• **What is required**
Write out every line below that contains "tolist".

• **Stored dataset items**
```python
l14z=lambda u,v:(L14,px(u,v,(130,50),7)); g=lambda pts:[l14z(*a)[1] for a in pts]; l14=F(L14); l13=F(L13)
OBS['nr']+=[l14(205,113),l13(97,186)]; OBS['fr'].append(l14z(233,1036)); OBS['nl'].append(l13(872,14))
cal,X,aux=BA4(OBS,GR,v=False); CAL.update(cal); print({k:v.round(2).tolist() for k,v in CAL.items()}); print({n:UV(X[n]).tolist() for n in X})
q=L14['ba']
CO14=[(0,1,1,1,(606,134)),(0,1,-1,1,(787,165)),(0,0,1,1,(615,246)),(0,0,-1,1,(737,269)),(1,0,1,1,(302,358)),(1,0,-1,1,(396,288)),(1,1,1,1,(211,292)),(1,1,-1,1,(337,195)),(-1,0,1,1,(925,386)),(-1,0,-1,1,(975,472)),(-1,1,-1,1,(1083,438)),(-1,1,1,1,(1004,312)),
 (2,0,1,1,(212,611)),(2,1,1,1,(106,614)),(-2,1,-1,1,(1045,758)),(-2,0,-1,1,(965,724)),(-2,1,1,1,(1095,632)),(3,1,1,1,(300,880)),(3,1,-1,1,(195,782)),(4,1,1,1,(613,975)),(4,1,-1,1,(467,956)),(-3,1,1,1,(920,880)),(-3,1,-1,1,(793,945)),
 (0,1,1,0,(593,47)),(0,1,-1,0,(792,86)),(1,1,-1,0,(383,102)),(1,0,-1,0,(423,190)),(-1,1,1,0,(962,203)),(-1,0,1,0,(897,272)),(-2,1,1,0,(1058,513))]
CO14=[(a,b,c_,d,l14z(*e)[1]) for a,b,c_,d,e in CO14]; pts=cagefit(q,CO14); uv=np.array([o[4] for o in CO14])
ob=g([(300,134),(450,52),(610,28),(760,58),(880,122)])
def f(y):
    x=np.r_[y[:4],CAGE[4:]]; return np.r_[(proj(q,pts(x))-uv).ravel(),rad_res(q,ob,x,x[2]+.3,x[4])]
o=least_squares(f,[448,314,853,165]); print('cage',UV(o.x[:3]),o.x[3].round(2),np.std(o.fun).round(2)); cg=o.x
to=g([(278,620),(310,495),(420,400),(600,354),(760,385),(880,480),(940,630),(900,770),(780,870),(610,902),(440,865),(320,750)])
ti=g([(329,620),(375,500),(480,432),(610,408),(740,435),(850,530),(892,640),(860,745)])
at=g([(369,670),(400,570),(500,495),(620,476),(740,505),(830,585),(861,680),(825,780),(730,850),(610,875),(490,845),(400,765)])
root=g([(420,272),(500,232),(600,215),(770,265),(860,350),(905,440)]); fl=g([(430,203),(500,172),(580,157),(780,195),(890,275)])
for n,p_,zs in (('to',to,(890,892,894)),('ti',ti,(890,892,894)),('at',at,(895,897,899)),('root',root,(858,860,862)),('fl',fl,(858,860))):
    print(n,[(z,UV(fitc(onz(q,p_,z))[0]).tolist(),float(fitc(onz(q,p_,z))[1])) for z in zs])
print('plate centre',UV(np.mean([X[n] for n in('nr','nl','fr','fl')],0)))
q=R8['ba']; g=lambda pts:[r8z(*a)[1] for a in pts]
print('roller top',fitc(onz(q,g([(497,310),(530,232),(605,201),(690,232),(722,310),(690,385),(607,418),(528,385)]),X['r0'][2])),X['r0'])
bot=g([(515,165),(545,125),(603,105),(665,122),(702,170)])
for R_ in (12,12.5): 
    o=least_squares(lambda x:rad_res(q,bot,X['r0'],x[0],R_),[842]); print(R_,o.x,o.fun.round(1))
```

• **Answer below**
cal,X,aux=BA4(OBS,GR,v=False); CAL.update(cal); print({k:v.round(2).tolist() for k,v in CAL.items()}); print({n:UV(X[n]).tolist() for n in X})
    print(n,[(z,UV(fitc(onz(q,p_,z))[0]).tolist(),float(fitc(onz(q,p_,z))[1])) for z in zs])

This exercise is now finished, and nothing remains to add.